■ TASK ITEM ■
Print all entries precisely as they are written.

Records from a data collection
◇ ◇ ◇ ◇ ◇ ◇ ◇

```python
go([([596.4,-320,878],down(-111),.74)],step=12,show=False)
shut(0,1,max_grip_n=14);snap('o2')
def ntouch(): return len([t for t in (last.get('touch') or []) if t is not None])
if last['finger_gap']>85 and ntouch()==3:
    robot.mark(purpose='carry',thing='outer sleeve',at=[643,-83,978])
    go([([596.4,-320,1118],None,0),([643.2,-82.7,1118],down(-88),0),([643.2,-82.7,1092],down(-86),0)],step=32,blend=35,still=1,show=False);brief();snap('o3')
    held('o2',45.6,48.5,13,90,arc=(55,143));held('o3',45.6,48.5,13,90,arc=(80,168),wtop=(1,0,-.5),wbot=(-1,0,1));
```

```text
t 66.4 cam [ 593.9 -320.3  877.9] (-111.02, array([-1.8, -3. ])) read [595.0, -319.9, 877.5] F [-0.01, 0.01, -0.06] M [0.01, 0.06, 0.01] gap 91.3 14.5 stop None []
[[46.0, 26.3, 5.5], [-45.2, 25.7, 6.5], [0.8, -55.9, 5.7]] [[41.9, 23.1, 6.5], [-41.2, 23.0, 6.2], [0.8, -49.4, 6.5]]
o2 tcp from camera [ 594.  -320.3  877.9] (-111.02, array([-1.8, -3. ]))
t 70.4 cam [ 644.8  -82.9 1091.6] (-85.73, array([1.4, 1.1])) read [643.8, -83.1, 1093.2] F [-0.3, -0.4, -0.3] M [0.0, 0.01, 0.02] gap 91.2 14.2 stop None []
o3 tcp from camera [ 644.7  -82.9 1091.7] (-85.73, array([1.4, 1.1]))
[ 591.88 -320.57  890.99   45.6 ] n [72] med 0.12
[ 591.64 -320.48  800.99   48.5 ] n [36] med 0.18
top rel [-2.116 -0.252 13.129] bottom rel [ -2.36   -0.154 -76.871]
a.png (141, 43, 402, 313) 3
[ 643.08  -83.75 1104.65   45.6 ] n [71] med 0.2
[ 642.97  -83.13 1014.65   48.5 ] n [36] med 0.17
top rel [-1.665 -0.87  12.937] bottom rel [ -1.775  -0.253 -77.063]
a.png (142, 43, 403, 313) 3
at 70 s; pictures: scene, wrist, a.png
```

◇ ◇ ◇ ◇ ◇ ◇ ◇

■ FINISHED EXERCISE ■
```python
go([([596.4,-320,878],down(-111),.74)],step=12,show=False)
shut(0,1,max_grip_n=14);snap('o2')
def ntouch(): return len([t for t in (last.get('touch') or []) if t is not None])
if last['finger_gap']>85 and ntouch()==3:
    robot.mark(purpose='carry',thing='outer sleeve',at=[643,-83,978])
    go([([596.4,-320,1118],None,0),([643.2,-82.7,1118],down(-88),0),([643.2,-82.7,1092],down(-86),0)],step=32,blend=35,still=1,show=False);brief();snap('o3')
    held('o2',45.6,48.5,13,90,arc=(55,143));held('o3',45.6,48.5,13,90,arc=(80,168),wtop=(1,0,-.5),wbot=(-1,0,1));
```

```text
t 66.4 cam [ 593.9 -320.3  877.9] (-111.02, array([-1.8, -3. ])) read [595.0, -319.9, 877.5] F [-0.01, 0.01, -0.06] M [0.01, 0.06, 0.01] gap 91.3 14.5 stop None []
[[46.0, 26.3, 5.5], [-45.2, 25.7, 6.5], [0.8, -55.9, 5.7]] [[41.9, 23.1, 6.5], [-41.2, 23.0, 6.2], [0.8, -49.4, 6.5]]
o2 tcp from camera [ 594.  -320.3  877.9] (-111.02, array([-1.8, -3. ]))
t 70.4 cam [ 644.8  -82.9 1091.6] (-85.73, array([1.4, 1.1])) read [643.8, -83.1, 1093.2] F [-0.3, -0.4, -0.3] M [0.0, 0.01, 0.02] gap 91.2 14.2 stop None []
o3 tcp from camera [ 644.7  -82.9 1091.7] (-85.73, array([1.4, 1.1]))
[ 591.88 -320.57  890.99   45.6 ] n [72] med 0.12
[ 591.64 -320.48  800.99   48.5 ] n [36] med 0.18
top rel [-2.116 -0.252 13.129] bottom rel [ -2.36   -0.154 -76.871]
a.png (141, 43, 402, 313) 3
[ 643.08  -83.75 1104.65   45.6 ] n [71] med 0.2
[ 642.97  -83.13 1014.65   48.5 ] n [36] med 0.17
top rel [-1.665 -0.87  12.937] bottom rel [ -1.775  -0.253 -77.063]
a.png (142, 43, 403, 313) 3
at 70 s; pictures: scene, wrist, a.png
```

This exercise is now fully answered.